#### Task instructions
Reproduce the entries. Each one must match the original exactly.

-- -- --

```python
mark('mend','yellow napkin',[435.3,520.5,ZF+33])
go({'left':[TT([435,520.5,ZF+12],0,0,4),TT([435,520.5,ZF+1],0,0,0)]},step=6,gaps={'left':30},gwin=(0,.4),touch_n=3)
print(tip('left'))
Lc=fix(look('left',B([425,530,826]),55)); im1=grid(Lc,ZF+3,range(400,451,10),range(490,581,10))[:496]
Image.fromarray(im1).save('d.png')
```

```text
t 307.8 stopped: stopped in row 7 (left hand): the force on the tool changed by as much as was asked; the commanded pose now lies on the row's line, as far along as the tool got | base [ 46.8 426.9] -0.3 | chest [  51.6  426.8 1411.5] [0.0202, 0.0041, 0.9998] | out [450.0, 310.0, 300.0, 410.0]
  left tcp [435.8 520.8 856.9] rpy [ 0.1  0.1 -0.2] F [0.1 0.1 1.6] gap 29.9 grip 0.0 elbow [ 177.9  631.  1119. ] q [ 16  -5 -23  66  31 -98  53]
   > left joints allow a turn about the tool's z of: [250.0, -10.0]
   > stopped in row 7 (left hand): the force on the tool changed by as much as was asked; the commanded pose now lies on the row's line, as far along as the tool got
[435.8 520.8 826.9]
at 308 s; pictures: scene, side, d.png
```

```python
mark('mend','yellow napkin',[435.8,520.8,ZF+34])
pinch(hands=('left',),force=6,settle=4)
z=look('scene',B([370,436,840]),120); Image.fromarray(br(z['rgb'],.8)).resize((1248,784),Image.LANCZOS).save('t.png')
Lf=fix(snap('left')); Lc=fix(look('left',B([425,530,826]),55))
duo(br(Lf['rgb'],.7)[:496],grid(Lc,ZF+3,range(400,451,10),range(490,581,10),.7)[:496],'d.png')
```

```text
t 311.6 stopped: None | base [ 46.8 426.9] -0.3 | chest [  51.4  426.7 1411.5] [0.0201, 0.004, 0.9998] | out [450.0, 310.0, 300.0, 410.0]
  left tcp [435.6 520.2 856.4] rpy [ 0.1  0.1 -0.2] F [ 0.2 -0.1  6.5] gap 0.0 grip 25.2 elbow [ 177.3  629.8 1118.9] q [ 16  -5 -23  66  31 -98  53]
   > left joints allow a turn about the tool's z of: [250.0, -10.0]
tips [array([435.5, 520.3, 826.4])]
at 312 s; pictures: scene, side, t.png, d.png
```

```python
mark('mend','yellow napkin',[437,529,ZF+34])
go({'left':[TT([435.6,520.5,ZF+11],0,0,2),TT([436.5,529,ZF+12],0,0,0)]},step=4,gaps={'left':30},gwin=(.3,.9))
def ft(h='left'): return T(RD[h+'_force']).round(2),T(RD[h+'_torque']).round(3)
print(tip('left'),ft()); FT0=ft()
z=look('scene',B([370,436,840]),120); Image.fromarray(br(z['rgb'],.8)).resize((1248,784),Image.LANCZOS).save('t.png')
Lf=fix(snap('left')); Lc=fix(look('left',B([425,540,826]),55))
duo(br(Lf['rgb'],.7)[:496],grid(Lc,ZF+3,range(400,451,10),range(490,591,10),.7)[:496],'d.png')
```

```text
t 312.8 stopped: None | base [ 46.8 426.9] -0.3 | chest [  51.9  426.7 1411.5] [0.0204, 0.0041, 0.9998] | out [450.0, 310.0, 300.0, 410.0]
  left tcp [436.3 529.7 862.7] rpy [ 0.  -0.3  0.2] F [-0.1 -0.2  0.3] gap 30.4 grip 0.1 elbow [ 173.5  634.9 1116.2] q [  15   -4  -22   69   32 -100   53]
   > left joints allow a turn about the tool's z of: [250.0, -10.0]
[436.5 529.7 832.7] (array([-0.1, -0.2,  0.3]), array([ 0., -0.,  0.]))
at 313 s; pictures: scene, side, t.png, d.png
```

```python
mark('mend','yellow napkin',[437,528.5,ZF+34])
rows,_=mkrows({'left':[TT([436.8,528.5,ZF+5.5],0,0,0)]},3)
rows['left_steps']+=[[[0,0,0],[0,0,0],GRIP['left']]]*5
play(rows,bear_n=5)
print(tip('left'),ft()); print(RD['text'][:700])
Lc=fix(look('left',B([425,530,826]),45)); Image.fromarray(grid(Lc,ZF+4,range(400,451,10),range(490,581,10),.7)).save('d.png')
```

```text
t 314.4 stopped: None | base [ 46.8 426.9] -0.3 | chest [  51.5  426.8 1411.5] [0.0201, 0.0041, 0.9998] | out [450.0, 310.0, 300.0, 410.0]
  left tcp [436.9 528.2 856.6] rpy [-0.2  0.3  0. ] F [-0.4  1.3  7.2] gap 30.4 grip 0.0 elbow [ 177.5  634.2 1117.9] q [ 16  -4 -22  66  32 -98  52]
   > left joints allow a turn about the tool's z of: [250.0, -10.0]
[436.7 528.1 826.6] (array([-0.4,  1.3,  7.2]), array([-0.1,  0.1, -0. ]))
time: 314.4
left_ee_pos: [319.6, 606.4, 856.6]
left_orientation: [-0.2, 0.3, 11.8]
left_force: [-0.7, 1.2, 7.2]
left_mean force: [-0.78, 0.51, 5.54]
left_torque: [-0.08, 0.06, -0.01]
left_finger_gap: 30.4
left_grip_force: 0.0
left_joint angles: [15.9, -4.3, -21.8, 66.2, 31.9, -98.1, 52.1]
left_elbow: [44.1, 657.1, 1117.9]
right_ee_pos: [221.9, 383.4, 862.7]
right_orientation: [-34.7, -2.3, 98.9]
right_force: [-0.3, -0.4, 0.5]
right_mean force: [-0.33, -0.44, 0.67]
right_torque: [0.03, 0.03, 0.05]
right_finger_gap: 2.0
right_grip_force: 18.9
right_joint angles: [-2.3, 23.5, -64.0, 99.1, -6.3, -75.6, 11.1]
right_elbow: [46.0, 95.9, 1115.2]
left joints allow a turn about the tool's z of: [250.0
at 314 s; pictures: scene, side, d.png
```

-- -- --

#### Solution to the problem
```python
mark('mend','yellow napkin',[435.3,520.5,ZF+33])
go({'left':[TT([435,520.5,ZF+12],0,0,4),TT([435,520.5,ZF+1],0,0,0)]},step=6,gaps={'left':30},gwin=(0,.4),touch_n=3)
print(tip('left'))
Lc=fix(look('left',B([425,530,826]),55)); im1=grid(Lc,ZF+3,range(400,451,10),range(490,581,10))[:496]
Image.fromarray(im1).save('d.png')
```

```text
t 307.8 stopped: stopped in row 7 (left hand): the force on the tool changed by as much as was asked; the commanded pose now lies on the row's line, as far along as the tool got | base [ 46.8 426.9] -0.3 | chest [  51.6  426.8 1411.5] [0.0202, 0.0041, 0.9998] | out [450.0, 310.0, 300.0, 410.0]
  left tcp [435.8 520.8 856.9] rpy [ 0.1  0.1 -0.2] F [0.1 0.1 1.6] gap 29.9 grip 0.0 elbow [ 177.9  631.  1119. ] q [ 16  -5 -23  66  31 -98  53]
   > left joints allow a turn about the tool's z of: [250.0, -10.0]
   > stopped in row 7 (left hand): the force on the tool changed by as much as was asked; the commanded pose now lies on the row's line, as far along as the tool got
[435.8 520.8 826.9]
at 308 s; pictures: scene, side, d.png
```

```python
mark('mend','yellow napkin',[435.8,520.8,ZF+34])
pinch(hands=('left',),force=6,settle=4)
z=look('scene',B([370,436,840]),120); Image.fromarray(br(z['rgb'],.8)).resize((1248,784),Image.LANCZOS).save('t.png')
Lf=fix(snap('left')); Lc=fix(look('left',B([425,530,826]),55))
duo(br(Lf['rgb'],.7)[:496],grid(Lc,ZF+3,range(400,451,10),range(490,581,10),.7)[:496],'d.png')
```

```text
t 311.6 stopped: None | base [ 46.8 426.9] -0.3 | chest [  51.4  426.7 1411.5] [0.0201, 0.004, 0.9998] | out [450.0, 310.0, 300.0, 410.0]
  left tcp [435.6 520.2 856.4] rpy [ 0.1  0.1 -0.2] F [ 0.2 -0.1  6.5] gap 0.0 grip 25.2 elbow [ 177.3  629.8 1118.9] q [ 16  -5 -23  66  31 -98  53]
   > left joints allow a turn about the tool's z of: [250.0, -10.0]
tips [array([435.5, 520.3, 826.4])]
at 312 s; pictures: scene, side, t.png, d.png
```

```python
mark('mend','yellow napkin',[437,529,ZF+34])
go({'left':[TT([435.6,520.5,ZF+11],0,0,2),TT([436.5,529,ZF+12],0,0,0)]},step=4,gaps={'left':30},gwin=(.3,.9))
def ft(h='left'): return T(RD[h+'_force']).round(2),T(RD[h+'_torque']).round(3)
print(tip('left'),ft()); FT0=ft()
z=look('scene',B([370,436,840]),120); Image.fromarray(br(z['rgb'],.8)).resize((1248,784),Image.LANCZOS).save('t.png')
Lf=fix(snap('left')); Lc=fix(look('left',B([425,540,826]),55))
duo(br(Lf['rgb'],.7)[:496],grid(Lc,ZF+3,range(400,451,10),range(490,591,10),.7)[:496],'d.png')
```

```text
t 312.8 stopped: None | base [ 46.8 426.9] -0.3 | chest [  51.9  426.7 1411.5] [0.0204, 0.0041, 0.9998] | out [450.0, 310.0, 300.0, 410.0]
  left tcp [436.3 529.7 862.7] rpy [ 0.  -0.3  0.2] F [-0.1 -0.2  0.3] gap 30.4 grip 0.1 elbow [ 173.5  634.9 1116.2] q [  15   -4  -22   69   32 -100   53]
   > left joints allow a turn about the tool's z of: [250.0, -10.0]
[436.5 529.7 832.7] (array([-0.1, -0.2,  0.3]), array([ 0., -0.,  0.]))
at 313 s; pictures: scene, side, t.png, d.png
```

```python
mark('mend','yellow napkin',[437,528.5,ZF+34])
rows,_=mkrows({'left':[TT([436.8,528.5,ZF+5.5],0,0,0)]},3)
rows['left_steps']+=[[[0,0,0],[0,0,0],GRIP['left']]]*5
play(rows,bear_n=5)
print(tip('left'),ft()); print(RD['text'][:700])
Lc=fix(look('left',B([425,530,826]),45)); Image.fromarray(grid(Lc,ZF+4,range(400,451,10),range(490,581,10),.7)).save('d.png')
```

```text
t 314.4 stopped: None | base [ 46.8 426.9] -0.3 | chest [  51.5  426.8 1411.5] [0.0201, 0.0041, 0.9998] | out [450.0, 310.0, 300.0, 410.0]
  left tcp [436.9 528.2 856.6] rpy [-0.2  0.3  0. ] F [-0.4  1.3  7.2] gap 30.4 grip 0.0 elbow [ 177.5  634.2 1117.9] q [ 16  -4 -22  66  32 -98  52]
   > left joints allow a turn about the tool's z of: [250.0, -10.0]
[436.7 528.1 826.6] (array([-0.4,  1.3,  7.2]), array([-0.1,  0.1, -0. ]))
time: 314.4
left_ee_pos: [319.6, 606.4, 856.6]
left_orientation: [-0.2, 0.3, 11.8]
left_force: [-0.7, 1.2, 7.2]
left_mean force: [-0.78, 0.51, 5.54]
left_torque: [-0.08, 0.06, -0.01]
left_finger_gap: 30.4
left_grip_force: 0.0
left_joint angles: [15.9, -4.3, -21.8, 66.2, 31.9, -98.1, 52.1]
left_elbow: [44.1, 657.1, 1117.9]
right_ee_pos: [221.9, 383.4, 862.7]
right_orientation: [-34.7, -2.3, 98.9]
right_force: [-0.3, -0.4, 0.5]
right_mean force: [-0.33, -0.44, 0.67]
right_torque: [0.03, 0.03, 0.05]
right_finger_gap: 2.0
right_grip_force: 18.9
right_joint angles: [-2.3, 23.5, -64.0, 99.1, -6.3, -75.6, 11.1]
right_elbow: [46.0, 95.9, 1115.2]
left joints allow a turn about the tool's z of: [250.0
at 314 s; pictures: scene, side, d.png
```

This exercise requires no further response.